The image above is from the exported csv file from Kolide Manager and shows the various times in Epoch time. The Epoch time (1598384396) translated to human readable date/time for the Financial Data – Confidential.pdf is Tuesday, August 25, 2020 12:39:56 PM GMT-07:00 DST. It also shows the username of the individual who printed the document.

  • Capture information on documents being copied to a USB device on a macOS host
  • Capture information on documents being copied to a share drive from a macOS host

Using the following somewhat more complex SQL query shown below, I was able to a get information on documents copied to both USB and network share drives.

SELECT action, file_events.uid, users.username, SUBSTR(target_path, 1) AS path, SUBSTR(md5, 0, 8) AS hash, time FROM file_events INNER JOIN users ON file_events.uid=users.uid WHERE sha1 <> '' AND target_path NOT LIKE '%DS_Store';

The results of running the query locally will show all files copied by a user to either a USB or a share drive as shown below.

Conclusions

There are several large enterprises using osquery for different use cases such as monitoring, incident response, IT compliance and vulnerability management.
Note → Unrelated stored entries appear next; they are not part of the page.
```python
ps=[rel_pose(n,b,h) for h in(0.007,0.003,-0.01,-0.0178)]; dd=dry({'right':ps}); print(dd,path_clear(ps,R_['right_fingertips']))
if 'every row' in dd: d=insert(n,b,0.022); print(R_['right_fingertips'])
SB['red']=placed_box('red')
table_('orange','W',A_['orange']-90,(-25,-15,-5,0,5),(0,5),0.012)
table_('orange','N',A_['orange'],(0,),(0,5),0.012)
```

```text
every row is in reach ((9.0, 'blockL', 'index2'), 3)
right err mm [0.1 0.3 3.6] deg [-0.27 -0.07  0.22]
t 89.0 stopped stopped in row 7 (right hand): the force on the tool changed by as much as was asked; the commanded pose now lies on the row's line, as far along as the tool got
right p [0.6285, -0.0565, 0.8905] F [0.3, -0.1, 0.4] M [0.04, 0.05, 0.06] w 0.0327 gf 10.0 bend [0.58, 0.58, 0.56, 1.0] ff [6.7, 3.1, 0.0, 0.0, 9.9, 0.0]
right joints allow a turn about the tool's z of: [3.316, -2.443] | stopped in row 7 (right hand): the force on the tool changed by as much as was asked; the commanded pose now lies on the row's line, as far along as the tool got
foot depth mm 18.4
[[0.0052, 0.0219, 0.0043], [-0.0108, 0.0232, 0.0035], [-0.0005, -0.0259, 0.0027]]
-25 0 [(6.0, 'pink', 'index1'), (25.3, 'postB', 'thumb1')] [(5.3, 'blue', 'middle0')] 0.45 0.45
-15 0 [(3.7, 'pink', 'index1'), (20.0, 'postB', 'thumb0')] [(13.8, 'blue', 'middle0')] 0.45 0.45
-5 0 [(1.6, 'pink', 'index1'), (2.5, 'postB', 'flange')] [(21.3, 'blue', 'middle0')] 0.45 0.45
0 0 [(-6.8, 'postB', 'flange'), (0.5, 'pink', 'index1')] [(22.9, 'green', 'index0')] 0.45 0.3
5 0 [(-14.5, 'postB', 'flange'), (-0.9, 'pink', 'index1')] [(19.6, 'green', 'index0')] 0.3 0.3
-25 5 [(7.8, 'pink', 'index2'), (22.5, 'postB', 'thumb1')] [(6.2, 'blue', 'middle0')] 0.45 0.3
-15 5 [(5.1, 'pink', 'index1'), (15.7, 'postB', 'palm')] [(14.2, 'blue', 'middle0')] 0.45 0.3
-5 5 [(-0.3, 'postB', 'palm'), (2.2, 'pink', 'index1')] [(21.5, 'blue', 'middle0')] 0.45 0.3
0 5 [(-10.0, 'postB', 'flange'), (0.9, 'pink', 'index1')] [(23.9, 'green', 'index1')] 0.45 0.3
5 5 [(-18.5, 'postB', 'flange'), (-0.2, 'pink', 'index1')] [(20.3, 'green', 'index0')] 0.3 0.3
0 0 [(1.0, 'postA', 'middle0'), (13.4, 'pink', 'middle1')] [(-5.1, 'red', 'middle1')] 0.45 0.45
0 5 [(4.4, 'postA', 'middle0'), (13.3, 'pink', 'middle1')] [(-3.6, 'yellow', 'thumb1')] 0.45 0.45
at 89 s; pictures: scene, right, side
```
For each of these use cases, osquey supports a configuration through packs (groups of predefined quires, which run on a pre-defined schedule). I have presented yet another use case which osquery can easily support for monitoring DLI.

In a typical enterprise environment, it is unrealistic to query each of the hosts, but the capabilities built into osquery allow it to be connected to an ELK stack or to AWS Kinesis. The data gathered from all the hosts can easily be analyzed for such leaks. This makes an osquery based fleet very powerful for monitoring systems across the whole enterprise.